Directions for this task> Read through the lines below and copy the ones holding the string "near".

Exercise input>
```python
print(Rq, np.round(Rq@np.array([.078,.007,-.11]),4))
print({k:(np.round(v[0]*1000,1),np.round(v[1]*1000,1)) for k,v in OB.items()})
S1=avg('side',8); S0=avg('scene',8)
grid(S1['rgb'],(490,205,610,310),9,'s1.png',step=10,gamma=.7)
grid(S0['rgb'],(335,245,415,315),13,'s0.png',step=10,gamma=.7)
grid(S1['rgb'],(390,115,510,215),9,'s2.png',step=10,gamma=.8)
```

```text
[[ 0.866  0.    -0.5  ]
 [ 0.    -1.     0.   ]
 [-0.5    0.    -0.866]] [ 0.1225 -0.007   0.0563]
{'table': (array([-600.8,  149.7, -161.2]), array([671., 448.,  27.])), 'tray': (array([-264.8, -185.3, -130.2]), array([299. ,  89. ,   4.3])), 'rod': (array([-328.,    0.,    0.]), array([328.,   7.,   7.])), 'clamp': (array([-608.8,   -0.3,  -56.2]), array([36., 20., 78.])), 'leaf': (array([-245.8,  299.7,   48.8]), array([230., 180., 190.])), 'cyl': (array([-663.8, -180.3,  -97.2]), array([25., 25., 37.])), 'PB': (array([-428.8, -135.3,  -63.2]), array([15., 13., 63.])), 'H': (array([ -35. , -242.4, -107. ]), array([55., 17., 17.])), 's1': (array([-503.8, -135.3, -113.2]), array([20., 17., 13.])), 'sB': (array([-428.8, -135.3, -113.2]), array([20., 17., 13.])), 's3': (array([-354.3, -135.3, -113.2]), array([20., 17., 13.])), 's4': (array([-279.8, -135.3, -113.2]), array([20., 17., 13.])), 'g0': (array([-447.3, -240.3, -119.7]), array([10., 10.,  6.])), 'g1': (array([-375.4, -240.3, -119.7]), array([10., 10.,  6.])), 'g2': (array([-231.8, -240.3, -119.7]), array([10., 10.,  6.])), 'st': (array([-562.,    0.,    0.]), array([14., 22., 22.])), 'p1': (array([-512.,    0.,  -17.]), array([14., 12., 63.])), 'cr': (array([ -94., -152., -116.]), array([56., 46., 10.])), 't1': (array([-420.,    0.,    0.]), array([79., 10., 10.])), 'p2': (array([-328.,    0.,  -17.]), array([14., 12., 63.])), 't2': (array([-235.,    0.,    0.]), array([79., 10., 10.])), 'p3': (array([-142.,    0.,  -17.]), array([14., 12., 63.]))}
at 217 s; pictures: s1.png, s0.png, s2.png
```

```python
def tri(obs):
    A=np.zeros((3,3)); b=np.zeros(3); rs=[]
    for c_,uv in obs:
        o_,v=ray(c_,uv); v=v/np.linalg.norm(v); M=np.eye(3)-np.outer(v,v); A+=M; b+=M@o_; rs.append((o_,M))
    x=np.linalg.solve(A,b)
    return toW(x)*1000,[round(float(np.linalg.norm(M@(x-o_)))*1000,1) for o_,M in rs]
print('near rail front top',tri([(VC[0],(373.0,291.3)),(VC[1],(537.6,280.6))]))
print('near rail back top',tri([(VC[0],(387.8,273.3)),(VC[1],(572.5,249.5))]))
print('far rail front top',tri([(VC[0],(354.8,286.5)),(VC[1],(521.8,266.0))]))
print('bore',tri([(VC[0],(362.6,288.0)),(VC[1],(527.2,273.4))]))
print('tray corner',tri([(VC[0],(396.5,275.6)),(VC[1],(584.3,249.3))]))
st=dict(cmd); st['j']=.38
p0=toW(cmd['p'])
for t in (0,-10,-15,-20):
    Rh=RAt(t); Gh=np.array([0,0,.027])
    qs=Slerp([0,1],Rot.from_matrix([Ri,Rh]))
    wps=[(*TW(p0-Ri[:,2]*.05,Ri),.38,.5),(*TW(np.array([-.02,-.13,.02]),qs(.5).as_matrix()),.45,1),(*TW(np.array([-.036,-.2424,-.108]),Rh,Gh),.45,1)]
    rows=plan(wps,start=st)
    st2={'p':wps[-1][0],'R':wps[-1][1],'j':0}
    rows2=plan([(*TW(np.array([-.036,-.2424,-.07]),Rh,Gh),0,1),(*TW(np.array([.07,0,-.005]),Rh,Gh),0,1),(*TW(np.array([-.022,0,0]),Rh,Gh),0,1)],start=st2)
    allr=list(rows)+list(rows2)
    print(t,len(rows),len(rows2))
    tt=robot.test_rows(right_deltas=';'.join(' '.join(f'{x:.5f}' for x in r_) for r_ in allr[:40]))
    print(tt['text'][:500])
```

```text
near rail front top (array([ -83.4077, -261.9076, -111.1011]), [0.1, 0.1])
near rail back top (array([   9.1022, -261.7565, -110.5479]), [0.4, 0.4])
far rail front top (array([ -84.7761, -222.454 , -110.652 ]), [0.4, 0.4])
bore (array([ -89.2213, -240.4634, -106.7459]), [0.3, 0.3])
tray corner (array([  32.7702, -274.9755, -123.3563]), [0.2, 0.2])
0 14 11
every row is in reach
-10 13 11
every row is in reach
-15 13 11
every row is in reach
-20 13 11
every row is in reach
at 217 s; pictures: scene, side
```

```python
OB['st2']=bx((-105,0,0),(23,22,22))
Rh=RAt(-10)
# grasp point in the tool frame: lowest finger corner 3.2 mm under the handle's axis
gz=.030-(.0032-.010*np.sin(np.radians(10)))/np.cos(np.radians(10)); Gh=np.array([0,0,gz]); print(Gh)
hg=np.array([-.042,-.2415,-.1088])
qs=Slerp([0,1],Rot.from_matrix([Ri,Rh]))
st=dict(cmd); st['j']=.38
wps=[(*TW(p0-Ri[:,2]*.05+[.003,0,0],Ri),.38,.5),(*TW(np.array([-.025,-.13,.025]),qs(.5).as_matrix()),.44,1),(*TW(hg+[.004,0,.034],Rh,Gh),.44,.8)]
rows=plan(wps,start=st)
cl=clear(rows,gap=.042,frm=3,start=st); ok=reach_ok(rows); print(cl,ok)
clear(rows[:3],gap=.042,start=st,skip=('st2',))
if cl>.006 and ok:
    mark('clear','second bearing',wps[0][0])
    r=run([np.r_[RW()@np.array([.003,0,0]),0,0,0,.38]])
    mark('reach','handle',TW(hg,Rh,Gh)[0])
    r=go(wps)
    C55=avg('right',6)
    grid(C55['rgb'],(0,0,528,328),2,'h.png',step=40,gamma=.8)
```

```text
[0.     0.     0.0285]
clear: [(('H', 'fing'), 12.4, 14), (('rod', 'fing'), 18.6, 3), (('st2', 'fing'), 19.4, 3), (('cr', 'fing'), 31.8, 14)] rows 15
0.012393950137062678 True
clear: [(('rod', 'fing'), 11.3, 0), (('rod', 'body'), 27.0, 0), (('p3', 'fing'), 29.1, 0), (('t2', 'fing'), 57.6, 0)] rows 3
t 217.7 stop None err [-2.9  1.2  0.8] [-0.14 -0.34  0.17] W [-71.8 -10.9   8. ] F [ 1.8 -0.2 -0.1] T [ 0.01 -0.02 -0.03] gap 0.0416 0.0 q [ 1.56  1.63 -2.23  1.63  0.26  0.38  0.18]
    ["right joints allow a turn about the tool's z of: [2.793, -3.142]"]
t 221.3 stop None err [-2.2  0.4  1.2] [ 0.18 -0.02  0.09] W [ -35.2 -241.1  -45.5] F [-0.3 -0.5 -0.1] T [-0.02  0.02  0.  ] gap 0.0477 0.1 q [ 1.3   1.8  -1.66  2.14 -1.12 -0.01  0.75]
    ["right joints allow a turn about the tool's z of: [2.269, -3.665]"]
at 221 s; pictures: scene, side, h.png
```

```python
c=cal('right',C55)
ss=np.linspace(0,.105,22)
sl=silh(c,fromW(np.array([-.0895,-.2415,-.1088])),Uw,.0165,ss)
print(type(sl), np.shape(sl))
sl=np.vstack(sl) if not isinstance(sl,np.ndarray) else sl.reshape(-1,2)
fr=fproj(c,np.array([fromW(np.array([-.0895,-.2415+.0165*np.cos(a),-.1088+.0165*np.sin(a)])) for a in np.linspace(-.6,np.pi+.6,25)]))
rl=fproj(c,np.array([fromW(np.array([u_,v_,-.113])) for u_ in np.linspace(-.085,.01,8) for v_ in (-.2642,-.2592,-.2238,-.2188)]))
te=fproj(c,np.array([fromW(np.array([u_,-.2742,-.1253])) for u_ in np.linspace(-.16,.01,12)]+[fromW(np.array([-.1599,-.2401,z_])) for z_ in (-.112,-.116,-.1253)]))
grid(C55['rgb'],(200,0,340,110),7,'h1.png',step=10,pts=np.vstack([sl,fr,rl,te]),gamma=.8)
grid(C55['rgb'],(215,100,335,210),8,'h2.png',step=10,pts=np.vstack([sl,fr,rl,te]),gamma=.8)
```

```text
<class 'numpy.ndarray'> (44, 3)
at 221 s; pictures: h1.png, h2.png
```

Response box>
print('near rail front top',tri([(VC[0],(373.0,291.3)),(VC[1],(537.6,280.6))]))
print('near rail back top',tri([(VC[0],(387.8,273.3)),(VC[1],(572.5,249.5))]))
near rail front top (array([ -83.4077, -261.9076, -111.1011]), [0.1, 0.1])
near rail back top (array([   9.1022, -261.7565, -110.5479]), [0.4, 0.4])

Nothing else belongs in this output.